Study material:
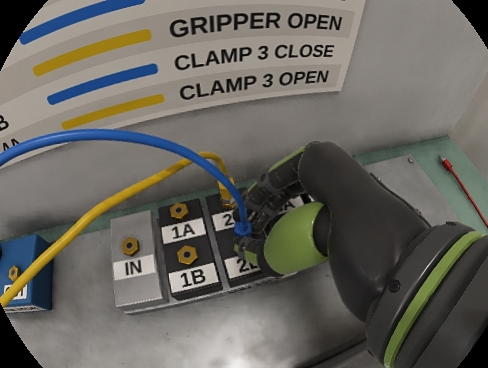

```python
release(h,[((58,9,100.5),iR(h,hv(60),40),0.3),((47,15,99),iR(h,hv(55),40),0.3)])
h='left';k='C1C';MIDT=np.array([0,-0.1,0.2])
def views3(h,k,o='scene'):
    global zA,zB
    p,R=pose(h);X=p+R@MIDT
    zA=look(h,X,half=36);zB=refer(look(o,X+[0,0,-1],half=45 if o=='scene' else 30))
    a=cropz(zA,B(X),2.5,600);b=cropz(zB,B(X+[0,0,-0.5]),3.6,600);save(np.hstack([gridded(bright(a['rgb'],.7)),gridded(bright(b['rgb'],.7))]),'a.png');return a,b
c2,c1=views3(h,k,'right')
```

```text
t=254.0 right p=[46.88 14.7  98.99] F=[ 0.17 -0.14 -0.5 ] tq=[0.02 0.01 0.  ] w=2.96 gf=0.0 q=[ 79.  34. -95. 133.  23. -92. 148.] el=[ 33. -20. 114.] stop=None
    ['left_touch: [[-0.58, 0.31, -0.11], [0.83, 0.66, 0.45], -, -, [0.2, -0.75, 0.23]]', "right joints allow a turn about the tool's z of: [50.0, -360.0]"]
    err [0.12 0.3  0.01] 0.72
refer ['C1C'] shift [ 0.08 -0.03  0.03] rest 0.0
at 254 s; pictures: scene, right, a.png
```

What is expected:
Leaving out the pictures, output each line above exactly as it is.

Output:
```python
release(h,[((58,9,100.5),iR(h,hv(60),40),0.3),((47,15,99),iR(h,hv(55),40),0.3)])
h='left';k='C1C';MIDT=np.array([0,-0.1,0.2])
def views3(h,k,o='scene'):
    global zA,zB
    p,R=pose(h);X=p+R@MIDT
    zA=look(h,X,half=36);zB=refer(look(o,X+[0,0,-1],half=45 if o=='scene' else 30))
    a=cropz(zA,B(X),2.5,600);b=cropz(zB,B(X+[0,0,-0.5]),3.6,600);save(np.hstack([gridded(bright(a['rgb'],.7)),gridded(bright(b['rgb'],.7))]),'a.png');return a,b
c2,c1=views3(h,k,'right')
```

```text
t=254.0 right p=[46.88 14.7  98.99] F=[ 0.17 -0.14 -0.5 ] tq=[0.02 0.01 0.  ] w=2.96 gf=0.0 q=[ 79.  34. -95. 133.  23. -92. 148.] el=[ 33. -20. 114.] stop=None
    ['left_touch: [[-0.58, 0.31, -0.11], [0.83, 0.66, 0.45], -, -, [0.2, -0.75, 0.23]]', "right joints allow a turn about the tool's z of: [50.0, -360.0]"]
    err [0.12 0.3  0.01] 0.72
refer ['C1C'] shift [ 0.08 -0.03  0.03] rest 0.0
at 254 s; pictures: scene, right, a.png
```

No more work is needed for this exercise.